A study found that military service members who reported insomnia symptoms or short sleep durations were less resilient than members who reported healthy sleep hygiene. Several physical and mental variables were evaluated as indices of resilience. These variables were self-rated general health, lost workdays, deployment, completion of service term, and healthcare utilization.
Long sleep duration was less predicative of resilience outcomes.
“We have identified a modifiable predictor of resilience.

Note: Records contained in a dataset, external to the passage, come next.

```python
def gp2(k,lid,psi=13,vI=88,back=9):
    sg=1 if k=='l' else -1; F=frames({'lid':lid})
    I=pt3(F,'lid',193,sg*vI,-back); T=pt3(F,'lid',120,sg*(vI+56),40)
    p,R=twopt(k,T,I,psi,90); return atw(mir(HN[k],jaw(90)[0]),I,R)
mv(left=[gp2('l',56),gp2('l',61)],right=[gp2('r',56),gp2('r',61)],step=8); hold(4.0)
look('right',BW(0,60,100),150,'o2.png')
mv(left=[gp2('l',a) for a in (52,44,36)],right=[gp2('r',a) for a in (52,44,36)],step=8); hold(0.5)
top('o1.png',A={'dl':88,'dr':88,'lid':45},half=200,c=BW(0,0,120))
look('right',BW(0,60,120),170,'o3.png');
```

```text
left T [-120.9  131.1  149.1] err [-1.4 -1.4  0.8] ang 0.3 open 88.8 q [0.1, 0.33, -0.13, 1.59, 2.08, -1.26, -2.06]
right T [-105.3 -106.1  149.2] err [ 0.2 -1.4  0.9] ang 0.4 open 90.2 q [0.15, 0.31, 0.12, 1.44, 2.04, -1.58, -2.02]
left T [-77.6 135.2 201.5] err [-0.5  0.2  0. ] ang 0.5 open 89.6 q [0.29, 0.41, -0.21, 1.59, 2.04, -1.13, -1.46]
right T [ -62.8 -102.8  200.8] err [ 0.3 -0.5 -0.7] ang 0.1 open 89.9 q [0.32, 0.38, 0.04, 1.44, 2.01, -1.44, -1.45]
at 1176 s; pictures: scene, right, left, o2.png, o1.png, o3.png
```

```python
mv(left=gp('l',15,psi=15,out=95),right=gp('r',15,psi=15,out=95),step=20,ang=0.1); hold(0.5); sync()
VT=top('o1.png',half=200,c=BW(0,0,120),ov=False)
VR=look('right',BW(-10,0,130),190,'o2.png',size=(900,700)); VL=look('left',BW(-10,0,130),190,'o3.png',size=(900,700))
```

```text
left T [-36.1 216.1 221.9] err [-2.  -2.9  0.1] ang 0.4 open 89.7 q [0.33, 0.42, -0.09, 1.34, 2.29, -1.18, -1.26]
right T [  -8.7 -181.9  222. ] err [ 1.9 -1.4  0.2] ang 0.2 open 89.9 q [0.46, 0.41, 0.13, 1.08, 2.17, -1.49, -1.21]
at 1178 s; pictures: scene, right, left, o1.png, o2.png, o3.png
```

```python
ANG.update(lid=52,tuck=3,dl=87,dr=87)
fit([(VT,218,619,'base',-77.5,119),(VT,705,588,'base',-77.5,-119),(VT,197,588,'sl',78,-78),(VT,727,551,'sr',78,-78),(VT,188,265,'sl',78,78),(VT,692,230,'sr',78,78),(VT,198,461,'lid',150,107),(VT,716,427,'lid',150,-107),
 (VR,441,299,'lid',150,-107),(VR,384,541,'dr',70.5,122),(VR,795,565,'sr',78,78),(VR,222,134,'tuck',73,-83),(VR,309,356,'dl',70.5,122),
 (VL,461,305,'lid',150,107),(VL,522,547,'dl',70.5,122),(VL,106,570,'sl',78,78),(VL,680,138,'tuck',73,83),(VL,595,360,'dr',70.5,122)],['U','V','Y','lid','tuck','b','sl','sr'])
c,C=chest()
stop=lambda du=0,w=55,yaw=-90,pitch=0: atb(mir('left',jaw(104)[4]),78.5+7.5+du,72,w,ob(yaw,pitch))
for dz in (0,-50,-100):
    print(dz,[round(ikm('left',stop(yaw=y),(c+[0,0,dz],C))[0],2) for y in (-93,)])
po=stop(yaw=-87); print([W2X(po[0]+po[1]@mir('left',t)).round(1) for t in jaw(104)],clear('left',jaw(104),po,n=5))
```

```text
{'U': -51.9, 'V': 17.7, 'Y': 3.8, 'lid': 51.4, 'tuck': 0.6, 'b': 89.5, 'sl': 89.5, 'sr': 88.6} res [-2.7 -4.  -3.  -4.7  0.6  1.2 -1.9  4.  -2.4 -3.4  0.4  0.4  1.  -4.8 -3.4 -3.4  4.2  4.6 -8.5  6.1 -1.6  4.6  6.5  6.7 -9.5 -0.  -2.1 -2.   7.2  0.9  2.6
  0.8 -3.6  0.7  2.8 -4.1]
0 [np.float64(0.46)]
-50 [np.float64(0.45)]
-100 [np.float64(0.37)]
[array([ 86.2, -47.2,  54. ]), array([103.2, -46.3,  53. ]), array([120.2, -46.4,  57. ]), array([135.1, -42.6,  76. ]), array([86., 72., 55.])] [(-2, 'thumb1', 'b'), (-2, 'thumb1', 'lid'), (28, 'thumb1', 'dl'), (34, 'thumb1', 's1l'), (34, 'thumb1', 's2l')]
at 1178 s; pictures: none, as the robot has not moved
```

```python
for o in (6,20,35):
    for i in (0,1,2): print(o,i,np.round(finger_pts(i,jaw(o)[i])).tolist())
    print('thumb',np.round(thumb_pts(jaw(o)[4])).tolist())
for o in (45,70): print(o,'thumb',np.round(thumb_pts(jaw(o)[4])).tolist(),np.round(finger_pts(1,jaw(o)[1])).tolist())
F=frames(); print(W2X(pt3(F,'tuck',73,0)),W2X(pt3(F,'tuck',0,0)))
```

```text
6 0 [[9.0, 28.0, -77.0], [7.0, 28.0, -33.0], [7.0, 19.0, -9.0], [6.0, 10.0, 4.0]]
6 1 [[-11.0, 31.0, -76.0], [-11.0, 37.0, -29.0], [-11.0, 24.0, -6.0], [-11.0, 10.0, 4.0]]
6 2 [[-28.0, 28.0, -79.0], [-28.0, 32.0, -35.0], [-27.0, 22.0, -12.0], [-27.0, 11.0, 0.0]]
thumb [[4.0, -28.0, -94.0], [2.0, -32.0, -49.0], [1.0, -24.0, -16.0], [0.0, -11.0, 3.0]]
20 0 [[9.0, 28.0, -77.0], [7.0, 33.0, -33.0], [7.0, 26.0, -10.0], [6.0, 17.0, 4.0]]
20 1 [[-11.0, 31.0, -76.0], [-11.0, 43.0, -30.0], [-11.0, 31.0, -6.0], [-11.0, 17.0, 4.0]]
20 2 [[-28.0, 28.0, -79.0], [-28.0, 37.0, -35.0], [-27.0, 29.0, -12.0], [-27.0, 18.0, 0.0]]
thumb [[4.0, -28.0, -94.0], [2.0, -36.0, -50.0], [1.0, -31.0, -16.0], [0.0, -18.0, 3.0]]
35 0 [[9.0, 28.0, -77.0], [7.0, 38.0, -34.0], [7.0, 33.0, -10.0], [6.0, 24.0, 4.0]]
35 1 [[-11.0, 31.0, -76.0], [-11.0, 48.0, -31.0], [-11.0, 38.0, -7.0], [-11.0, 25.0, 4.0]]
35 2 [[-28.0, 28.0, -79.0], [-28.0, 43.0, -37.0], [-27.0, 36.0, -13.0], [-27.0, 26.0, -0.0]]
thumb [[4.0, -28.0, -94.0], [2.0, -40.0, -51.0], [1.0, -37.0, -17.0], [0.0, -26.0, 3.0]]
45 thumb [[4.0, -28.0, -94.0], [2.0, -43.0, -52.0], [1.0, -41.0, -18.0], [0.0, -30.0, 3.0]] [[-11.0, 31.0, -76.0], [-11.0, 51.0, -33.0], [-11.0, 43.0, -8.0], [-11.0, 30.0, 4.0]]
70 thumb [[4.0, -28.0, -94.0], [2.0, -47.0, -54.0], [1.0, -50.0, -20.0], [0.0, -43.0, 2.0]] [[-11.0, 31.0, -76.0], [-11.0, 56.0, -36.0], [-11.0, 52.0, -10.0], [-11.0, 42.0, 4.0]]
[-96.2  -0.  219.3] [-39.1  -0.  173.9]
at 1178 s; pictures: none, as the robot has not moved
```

These metrics are especially important to organizational leaders that are trying to maximize work performance and well-being,” says lead author Amber Seelig, MPH, in a release. “We also showed that poor sleepers are more likely to leave the military early and are less likely to deploy, which is extremely relevant to military leadership.”
The study population consisted of approximately 55,000 participants from the Millennium Cohort Study, which includes men and women from all branches of military service, as well as Reservists and National Guardsmen.
The findings from this study underscore the integral role of sleep as a modifiable predictor of resilience indices in military personnel, a relationship that is likely to generalize broadly to both military and civilian populations and their operating environments.
Study results are published in the May issue of the journal Sleep.
According to the authors, future studies should explore if interventions that improve the sleep of individuals in operational environments will pay long-term dividends in terms of individual well-being, efficient use of military training dollars, and attendant organizational strength and readiness.